Despite its arch-rival, Colonial, outpacing the market by 6per cent since January, NatMut has disappointed, underperforming the benchmark All Ordinaries and All Industrial indices by 18 per cent.
``The stock is poison, even at these levels; institutional investors don't want to touch it," one trader said of NatMut.
On valuation grounds, NatMut is trading at a discount to its $2.60 appraisal value while both AMP and Colonial are trading at significant premiums.
``NatMut's trading at a huge discount to the market, but it probably deserves to be there. Operationally there's no new revenue growth coming through, and while Asia is looking good, there's no obvious reason to buy the stock," one analyst said.
Some analysts attribute the market indifference to strategic paralysis under NatMut's new managing director, Mr Tony Killen.

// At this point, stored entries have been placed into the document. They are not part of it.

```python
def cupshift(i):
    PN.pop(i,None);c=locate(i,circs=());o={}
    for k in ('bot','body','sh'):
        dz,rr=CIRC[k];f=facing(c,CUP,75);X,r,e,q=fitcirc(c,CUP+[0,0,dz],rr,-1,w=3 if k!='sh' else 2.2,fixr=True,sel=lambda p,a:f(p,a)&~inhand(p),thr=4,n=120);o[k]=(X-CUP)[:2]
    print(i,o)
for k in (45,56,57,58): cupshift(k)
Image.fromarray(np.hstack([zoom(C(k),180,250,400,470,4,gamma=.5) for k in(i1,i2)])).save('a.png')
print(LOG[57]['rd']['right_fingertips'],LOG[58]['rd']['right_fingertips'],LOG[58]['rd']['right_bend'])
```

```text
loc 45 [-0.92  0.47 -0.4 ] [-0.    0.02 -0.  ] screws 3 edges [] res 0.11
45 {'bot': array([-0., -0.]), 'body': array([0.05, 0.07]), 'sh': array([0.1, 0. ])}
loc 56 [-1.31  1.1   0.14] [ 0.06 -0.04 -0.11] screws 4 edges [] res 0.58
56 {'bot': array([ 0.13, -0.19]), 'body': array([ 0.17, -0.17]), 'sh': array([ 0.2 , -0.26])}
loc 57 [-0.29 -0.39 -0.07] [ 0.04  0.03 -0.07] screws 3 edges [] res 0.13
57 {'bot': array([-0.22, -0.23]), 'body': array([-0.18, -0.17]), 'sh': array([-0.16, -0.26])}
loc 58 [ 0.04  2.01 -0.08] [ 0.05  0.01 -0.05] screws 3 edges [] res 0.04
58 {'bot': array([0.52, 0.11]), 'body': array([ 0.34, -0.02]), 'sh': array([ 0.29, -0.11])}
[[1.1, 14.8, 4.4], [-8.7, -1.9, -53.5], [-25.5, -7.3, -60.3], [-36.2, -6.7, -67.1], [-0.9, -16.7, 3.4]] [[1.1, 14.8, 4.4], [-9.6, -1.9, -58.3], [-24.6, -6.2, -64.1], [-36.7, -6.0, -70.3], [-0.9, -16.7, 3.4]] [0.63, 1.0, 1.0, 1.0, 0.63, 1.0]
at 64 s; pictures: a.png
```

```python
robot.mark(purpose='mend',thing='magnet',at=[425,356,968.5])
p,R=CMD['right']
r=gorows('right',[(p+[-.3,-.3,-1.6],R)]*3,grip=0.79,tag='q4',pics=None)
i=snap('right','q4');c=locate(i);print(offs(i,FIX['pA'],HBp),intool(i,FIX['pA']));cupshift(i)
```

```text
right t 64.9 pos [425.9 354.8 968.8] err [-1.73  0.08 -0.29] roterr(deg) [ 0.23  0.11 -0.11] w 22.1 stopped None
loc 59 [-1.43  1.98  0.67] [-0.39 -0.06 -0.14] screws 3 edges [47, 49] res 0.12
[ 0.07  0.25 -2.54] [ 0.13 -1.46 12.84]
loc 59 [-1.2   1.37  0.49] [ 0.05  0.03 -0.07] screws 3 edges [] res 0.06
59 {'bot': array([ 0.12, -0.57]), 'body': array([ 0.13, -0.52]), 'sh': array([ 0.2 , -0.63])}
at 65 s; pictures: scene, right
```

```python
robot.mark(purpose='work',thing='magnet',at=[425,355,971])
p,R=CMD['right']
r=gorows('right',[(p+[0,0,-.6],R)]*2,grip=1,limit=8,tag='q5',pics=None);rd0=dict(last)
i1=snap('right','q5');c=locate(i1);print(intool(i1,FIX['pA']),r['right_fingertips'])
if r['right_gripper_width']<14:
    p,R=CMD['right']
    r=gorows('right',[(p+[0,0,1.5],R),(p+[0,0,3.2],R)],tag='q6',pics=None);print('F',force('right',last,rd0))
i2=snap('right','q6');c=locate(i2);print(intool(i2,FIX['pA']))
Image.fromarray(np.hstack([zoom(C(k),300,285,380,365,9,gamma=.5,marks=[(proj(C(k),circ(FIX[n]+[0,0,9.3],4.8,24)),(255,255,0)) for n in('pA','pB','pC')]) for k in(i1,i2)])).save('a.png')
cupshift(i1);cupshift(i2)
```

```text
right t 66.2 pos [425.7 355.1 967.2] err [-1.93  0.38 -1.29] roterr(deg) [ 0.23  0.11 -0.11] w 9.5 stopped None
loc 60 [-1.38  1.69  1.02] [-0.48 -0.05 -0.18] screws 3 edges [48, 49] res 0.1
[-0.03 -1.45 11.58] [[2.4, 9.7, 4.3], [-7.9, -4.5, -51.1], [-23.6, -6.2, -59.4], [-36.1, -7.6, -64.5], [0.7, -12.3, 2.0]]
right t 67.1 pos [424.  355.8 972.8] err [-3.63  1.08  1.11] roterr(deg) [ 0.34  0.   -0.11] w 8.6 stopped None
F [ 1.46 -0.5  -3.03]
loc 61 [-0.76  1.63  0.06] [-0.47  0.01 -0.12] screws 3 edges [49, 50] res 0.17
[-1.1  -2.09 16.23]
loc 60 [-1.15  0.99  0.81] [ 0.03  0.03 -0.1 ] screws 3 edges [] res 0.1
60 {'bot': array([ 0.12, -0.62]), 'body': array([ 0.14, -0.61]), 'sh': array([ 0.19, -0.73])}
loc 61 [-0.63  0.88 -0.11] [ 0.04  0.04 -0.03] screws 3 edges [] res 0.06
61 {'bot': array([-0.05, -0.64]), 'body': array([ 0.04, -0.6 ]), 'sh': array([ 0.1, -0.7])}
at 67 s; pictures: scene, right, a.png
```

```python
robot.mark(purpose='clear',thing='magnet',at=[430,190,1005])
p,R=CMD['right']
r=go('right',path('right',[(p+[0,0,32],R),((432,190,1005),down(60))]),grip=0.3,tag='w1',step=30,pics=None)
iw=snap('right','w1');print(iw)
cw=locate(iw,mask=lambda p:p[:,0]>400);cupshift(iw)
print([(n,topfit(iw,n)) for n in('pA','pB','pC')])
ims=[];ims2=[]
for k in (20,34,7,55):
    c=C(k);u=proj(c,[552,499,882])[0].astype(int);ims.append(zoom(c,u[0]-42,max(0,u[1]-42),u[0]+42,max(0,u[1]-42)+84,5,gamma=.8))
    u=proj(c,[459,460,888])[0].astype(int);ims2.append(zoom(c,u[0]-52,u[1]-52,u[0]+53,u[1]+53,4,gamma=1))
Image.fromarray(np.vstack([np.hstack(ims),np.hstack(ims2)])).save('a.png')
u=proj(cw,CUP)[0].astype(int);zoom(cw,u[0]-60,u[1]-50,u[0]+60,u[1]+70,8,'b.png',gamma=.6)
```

``The company is pumping out the same products through the same distribution network that they did three years ago," one analyst said.
``If they came up with an Australian plan - namely acquire BT Funds Management - the stock would re-rate very quickly," he added.
Axa, NatMut's French parent, is rumored to have flown over a mergers and acquisition team and NatMut has acknowledged it is looking at BT. But, even with price targets hovering between $2.90 and $3.10, NatMut will need to produce a strong interim result next month to avoid a further slump.
With the market predicting a result between $150million and $175million, analysts expect a big turnaround from the Asian business, further cost cutting in Australia and some signs of revenue growth.